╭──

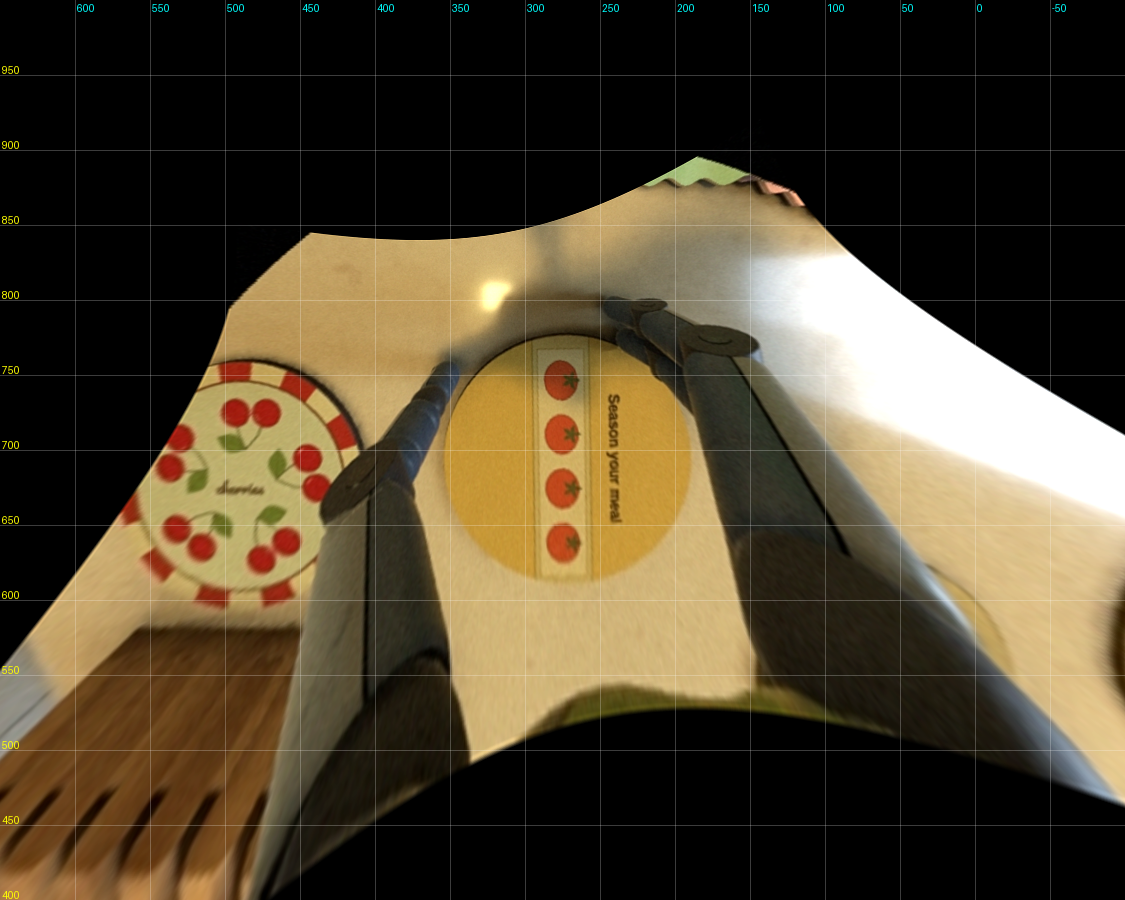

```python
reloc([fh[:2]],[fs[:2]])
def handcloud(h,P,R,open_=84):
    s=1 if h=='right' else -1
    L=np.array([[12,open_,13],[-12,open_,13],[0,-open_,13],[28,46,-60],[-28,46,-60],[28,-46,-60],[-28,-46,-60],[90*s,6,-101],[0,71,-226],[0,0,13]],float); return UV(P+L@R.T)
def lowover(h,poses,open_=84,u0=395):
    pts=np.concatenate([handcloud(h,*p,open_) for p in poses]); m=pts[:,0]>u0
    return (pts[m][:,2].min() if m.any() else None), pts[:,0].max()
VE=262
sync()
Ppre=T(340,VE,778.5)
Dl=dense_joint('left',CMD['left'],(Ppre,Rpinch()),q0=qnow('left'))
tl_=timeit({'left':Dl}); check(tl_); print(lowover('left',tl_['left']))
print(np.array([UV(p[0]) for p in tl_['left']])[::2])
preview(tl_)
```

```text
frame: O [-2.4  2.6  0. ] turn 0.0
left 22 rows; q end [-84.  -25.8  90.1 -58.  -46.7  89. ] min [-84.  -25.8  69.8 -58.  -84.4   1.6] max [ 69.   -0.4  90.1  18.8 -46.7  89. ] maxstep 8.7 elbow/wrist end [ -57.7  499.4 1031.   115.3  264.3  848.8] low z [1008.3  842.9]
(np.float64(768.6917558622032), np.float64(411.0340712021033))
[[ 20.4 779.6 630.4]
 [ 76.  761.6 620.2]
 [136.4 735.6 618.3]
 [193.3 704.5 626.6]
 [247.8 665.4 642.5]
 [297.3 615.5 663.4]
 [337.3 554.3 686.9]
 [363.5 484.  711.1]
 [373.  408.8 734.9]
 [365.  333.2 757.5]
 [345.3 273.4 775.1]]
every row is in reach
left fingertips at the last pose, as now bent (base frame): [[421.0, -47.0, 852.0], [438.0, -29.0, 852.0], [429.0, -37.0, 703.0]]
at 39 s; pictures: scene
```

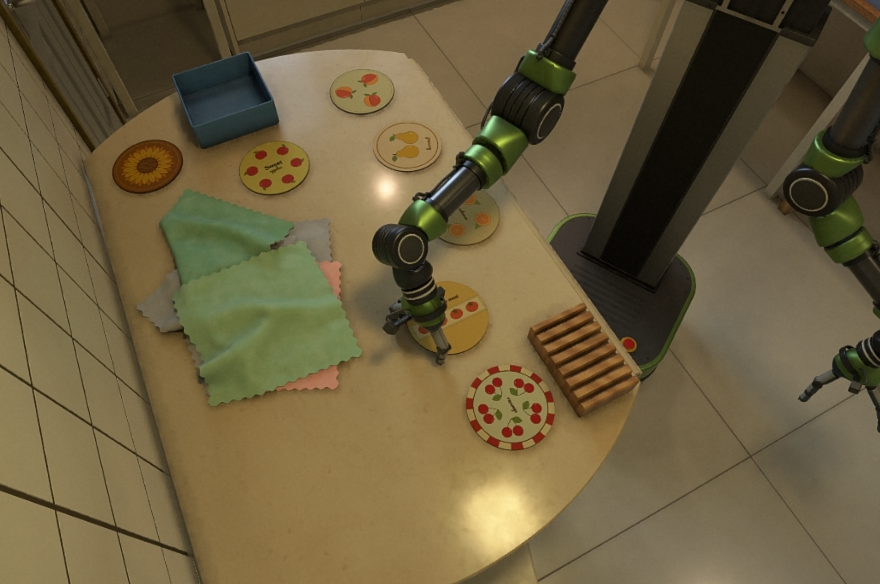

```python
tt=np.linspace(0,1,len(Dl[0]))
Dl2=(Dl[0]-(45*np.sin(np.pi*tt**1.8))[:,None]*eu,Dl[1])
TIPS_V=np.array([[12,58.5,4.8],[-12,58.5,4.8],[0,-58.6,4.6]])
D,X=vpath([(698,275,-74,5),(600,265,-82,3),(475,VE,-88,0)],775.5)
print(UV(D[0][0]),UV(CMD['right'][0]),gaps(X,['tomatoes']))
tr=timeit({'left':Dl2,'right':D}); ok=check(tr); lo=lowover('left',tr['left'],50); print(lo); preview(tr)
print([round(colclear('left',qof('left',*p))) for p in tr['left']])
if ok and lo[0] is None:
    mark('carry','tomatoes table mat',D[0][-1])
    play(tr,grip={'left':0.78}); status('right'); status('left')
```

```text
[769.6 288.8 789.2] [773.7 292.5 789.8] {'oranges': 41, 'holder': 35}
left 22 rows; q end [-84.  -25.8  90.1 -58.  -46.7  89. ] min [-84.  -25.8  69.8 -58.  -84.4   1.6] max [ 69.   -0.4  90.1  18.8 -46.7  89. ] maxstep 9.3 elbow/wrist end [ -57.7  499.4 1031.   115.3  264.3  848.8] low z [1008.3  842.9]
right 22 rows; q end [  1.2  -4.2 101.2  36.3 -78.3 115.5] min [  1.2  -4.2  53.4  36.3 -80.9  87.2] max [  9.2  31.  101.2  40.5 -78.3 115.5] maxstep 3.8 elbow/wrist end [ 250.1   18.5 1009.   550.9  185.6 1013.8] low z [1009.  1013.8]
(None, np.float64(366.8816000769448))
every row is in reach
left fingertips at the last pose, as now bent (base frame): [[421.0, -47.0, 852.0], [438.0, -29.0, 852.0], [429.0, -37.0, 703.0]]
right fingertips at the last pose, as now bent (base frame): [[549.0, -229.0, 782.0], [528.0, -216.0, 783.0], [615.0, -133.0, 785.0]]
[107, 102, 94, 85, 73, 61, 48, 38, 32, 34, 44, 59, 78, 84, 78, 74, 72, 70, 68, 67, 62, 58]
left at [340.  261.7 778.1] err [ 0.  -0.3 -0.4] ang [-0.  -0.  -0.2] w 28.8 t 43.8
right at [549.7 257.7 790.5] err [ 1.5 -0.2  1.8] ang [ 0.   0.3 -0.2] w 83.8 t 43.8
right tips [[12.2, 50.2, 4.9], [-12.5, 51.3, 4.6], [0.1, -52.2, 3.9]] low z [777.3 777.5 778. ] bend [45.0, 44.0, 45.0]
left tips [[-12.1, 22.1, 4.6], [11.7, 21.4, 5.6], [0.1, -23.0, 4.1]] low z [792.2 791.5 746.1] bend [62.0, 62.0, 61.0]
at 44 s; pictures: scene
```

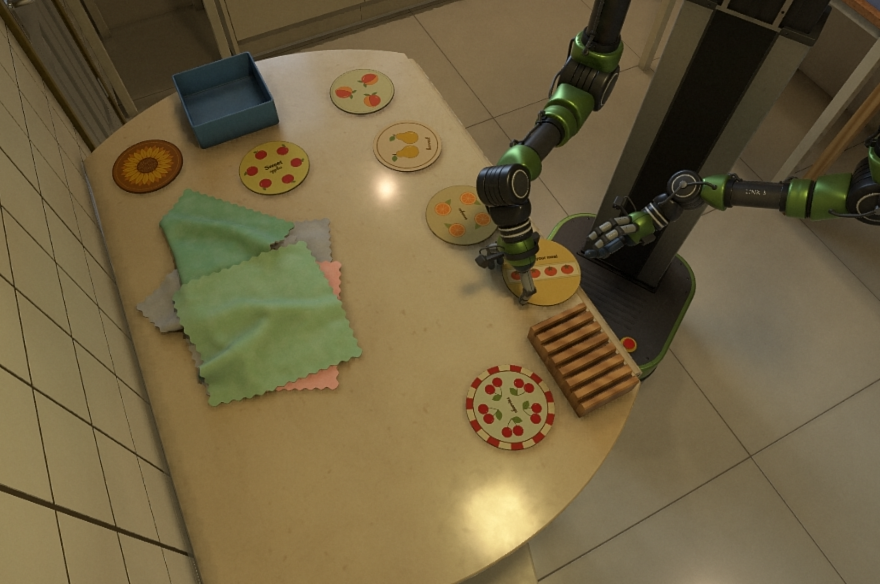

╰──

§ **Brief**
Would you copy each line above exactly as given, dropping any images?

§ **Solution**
```python
reloc([fh[:2]],[fs[:2]])
def handcloud(h,P,R,open_=84):
    s=1 if h=='right' else -1
    L=np.array([[12,open_,13],[-12,open_,13],[0,-open_,13],[28,46,-60],[-28,46,-60],[28,-46,-60],[-28,-46,-60],[90*s,6,-101],[0,71,-226],[0,0,13]],float); return UV(P+L@R.T)
def lowover(h,poses,open_=84,u0=395):
    pts=np.concatenate([handcloud(h,*p,open_) for p in poses]); m=pts[:,0]>u0
    return (pts[m][:,2].min() if m.any() else None), pts[:,0].max()
VE=262
sync()
Ppre=T(340,VE,778.5)
Dl=dense_joint('left',CMD['left'],(Ppre,Rpinch()),q0=qnow('left'))
tl_=timeit({'left':Dl}); check(tl_); print(lowover('left',tl_['left']))
print(np.array([UV(p[0]) for p in tl_['left']])[::2])
preview(tl_)
```

```text
frame: O [-2.4  2.6  0. ] turn 0.0
left 22 rows; q end [-84.  -25.8  90.1 -58.  -46.7  89. ] min [-84.  -25.8  69.8 -58.  -84.4   1.6] max [ 69.   -0.4  90.1  18.8 -46.7  89. ] maxstep 8.7 elbow/wrist end [ -57.7  499.4 1031.   115.3  264.3  848.8] low z [1008.3  842.9]
(np.float64(768.6917558622032), np.float64(411.0340712021033))
[[ 20.4 779.6 630.4]
 [ 76.  761.6 620.2]
 [136.4 735.6 618.3]
 [193.3 704.5 626.6]
 [247.8 665.4 642.5]
 [297.3 615.5 663.4]
 [337.3 554.3 686.9]
 [363.5 484.  711.1]
 [373.  408.8 734.9]
 [365.  333.2 757.5]
 [345.3 273.4 775.1]]
every row is in reach
left fingertips at the last pose, as now bent (base frame): [[421.0, -47.0, 852.0], [438.0, -29.0, 852.0], [429.0, -37.0, 703.0]]
at 39 s; pictures: scene
```


```python
tt=np.linspace(0,1,len(Dl[0]))
Dl2=(Dl[0]-(45*np.sin(np.pi*tt**1.8))[:,None]*eu,Dl[1])
TIPS_V=np.array([[12,58.5,4.8],[-12,58.5,4.8],[0,-58.6,4.6]])
D,X=vpath([(698,275,-74,5),(600,265,-82,3),(475,VE,-88,0)],775.5)
print(UV(D[0][0]),UV(CMD['right'][0]),gaps(X,['tomatoes']))
tr=timeit({'left':Dl2,'right':D}); ok=check(tr); lo=lowover('left',tr['left'],50); print(lo); preview(tr)
print([round(colclear('left',qof('left',*p))) for p in tr['left']])
if ok and lo[0] is None:
    mark('carry','tomatoes table mat',D[0][-1])
    play(tr,grip={'left':0.78}); status('right'); status('left')
```

```text
[769.6 288.8 789.2] [773.7 292.5 789.8] {'oranges': 41, 'holder': 35}
left 22 rows; q end [-84.  -25.8  90.1 -58.  -46.7  89. ] min [-84.  -25.8  69.8 -58.  -84.4   1.6] max [ 69.   -0.4  90.1  18.8 -46.7  89. ] maxstep 9.3 elbow/wrist end [ -57.7  499.4 1031.   115.3  264.3  848.8] low z [1008.3  842.9]
right 22 rows; q end [  1.2  -4.2 101.2  36.3 -78.3 115.5] min [  1.2  -4.2  53.4  36.3 -80.9  87.2] max [  9.2  31.  101.2  40.5 -78.3 115.5] maxstep 3.8 elbow/wrist end [ 250.1   18.5 1009.   550.9  185.6 1013.8] low z [1009.  1013.8]
(None, np.float64(366.8816000769448))
every row is in reach
left fingertips at the last pose, as now bent (base frame): [[421.0, -47.0, 852.0], [438.0, -29.0, 852.0], [429.0, -37.0, 703.0]]
right fingertips at the last pose, as now bent (base frame): [[549.0, -229.0, 782.0], [528.0, -216.0, 783.0], [615.0, -133.0, 785.0]]
[107, 102, 94, 85, 73, 61, 48, 38, 32, 34, 44, 59, 78, 84, 78, 74, 72, 70, 68, 67, 62, 58]
left at [340.  261.7 778.1] err [ 0.  -0.3 -0.4] ang [-0.  -0.  -0.2] w 28.8 t 43.8
right at [549.7 257.7 790.5] err [ 1.5 -0.2  1.8] ang [ 0.   0.3 -0.2] w 83.8 t 43.8
right tips [[12.2, 50.2, 4.9], [-12.5, 51.3, 4.6], [0.1, -52.2, 3.9]] low z [777.3 777.5 778. ] bend [45.0, 44.0, 45.0]
left tips [[-12.1, 22.1, 4.6], [11.7, 21.4, 5.6], [0.1, -23.0, 4.1]] low z [792.2 791.5 746.1] bend [62.0, 62.0, 61.0]
at 44 s; pictures: scene
```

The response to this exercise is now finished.